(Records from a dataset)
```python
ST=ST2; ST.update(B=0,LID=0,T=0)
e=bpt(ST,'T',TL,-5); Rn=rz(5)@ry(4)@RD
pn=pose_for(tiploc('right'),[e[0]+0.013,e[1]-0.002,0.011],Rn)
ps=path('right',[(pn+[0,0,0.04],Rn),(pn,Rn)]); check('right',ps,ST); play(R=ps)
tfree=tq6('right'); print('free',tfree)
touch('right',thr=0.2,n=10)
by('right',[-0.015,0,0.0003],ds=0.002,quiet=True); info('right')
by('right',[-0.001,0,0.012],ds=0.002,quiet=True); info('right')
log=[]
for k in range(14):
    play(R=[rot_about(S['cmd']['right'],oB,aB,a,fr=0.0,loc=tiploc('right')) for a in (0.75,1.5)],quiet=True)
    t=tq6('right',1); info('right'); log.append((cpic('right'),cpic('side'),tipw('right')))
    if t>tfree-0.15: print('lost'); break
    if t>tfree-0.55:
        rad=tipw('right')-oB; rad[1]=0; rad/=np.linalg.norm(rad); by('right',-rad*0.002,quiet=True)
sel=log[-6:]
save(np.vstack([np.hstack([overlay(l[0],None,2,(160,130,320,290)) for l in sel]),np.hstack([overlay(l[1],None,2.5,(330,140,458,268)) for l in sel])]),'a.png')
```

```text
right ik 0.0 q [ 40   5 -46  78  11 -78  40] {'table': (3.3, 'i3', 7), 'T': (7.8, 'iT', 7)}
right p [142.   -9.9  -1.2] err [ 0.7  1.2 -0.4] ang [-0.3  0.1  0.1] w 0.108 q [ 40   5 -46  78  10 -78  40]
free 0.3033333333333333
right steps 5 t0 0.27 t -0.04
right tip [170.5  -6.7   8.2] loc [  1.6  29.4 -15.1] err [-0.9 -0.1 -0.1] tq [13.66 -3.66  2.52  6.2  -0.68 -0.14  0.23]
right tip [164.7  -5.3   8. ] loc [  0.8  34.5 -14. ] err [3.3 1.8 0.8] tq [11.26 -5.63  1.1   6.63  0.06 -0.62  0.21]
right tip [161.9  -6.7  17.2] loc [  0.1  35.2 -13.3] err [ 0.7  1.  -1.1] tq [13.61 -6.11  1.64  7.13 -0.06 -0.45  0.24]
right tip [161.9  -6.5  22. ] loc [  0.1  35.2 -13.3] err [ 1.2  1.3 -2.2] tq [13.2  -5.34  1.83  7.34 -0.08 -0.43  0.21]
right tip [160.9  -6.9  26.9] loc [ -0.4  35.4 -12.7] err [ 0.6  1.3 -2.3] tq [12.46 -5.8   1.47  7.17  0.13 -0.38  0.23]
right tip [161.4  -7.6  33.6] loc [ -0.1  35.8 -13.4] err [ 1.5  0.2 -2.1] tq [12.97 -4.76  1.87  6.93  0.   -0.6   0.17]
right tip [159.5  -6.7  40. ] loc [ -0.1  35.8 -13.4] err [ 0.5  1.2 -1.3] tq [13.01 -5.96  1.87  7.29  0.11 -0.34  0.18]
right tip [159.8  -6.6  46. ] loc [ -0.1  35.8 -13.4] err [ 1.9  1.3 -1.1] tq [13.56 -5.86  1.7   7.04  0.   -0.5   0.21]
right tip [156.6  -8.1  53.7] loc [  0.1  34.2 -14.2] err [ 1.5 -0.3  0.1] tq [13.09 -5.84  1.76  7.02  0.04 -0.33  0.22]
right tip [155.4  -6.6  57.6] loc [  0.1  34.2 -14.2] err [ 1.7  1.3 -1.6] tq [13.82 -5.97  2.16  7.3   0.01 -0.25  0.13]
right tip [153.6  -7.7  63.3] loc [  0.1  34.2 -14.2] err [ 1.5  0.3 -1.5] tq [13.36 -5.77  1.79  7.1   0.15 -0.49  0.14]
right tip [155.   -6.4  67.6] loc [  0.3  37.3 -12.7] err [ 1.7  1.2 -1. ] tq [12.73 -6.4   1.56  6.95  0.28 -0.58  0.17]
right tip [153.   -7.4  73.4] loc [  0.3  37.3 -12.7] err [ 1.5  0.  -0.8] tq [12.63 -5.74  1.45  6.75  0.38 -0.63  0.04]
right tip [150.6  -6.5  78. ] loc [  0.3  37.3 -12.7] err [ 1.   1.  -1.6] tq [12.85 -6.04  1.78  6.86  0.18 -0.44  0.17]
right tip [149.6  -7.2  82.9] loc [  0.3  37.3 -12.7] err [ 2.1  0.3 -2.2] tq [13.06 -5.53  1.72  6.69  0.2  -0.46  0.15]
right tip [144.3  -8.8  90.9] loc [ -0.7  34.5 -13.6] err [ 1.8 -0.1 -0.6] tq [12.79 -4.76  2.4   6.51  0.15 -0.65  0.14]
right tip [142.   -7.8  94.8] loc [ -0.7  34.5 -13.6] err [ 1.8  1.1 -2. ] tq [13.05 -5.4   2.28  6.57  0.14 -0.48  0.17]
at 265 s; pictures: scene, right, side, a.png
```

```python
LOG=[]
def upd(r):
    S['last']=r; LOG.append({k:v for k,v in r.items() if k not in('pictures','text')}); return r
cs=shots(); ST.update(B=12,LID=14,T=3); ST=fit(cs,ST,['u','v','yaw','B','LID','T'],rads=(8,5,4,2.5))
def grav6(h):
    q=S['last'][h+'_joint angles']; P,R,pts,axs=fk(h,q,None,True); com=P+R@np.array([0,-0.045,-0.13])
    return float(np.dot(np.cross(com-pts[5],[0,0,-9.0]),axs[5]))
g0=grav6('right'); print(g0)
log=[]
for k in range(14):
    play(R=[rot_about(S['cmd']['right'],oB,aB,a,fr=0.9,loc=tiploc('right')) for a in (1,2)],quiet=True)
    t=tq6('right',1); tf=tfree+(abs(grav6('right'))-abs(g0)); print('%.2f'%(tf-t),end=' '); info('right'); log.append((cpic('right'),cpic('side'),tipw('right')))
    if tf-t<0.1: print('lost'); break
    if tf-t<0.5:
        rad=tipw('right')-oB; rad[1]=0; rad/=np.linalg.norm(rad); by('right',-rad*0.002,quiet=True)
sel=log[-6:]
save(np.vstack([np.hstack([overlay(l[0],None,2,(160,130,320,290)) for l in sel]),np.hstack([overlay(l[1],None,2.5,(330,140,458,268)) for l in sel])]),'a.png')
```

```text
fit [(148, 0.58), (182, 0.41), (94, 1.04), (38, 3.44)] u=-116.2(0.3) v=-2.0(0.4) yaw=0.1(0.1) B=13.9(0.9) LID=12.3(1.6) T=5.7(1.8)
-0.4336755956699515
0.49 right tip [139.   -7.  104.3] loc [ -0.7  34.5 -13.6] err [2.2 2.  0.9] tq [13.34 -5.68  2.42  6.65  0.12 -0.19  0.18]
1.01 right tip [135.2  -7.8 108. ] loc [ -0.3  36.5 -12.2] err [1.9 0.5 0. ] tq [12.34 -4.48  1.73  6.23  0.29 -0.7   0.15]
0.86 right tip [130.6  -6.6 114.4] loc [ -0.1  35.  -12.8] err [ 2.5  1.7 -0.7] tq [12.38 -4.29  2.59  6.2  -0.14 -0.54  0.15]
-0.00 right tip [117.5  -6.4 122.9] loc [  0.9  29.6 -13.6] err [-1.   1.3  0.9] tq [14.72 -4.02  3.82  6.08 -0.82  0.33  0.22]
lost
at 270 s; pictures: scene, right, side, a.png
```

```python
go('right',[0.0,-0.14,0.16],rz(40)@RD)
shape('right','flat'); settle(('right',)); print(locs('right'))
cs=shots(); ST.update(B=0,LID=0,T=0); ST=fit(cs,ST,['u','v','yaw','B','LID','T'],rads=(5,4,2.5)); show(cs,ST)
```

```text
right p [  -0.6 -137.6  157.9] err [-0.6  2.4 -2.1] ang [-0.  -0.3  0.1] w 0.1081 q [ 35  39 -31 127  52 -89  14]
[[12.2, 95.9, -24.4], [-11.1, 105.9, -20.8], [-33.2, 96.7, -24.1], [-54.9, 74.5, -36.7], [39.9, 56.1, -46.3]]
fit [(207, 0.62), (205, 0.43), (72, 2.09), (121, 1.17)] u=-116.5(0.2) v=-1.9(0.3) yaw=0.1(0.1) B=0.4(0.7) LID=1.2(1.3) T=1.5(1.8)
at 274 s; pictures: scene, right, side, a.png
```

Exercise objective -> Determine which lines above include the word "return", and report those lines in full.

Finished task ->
    S['last']=r; LOG.append({k:v for k,v in r.items() if k not in('pictures','text')}); return r
    return float(np.dot(np.cross(com-pts[5],[0,0,-9.0]),axs[5]))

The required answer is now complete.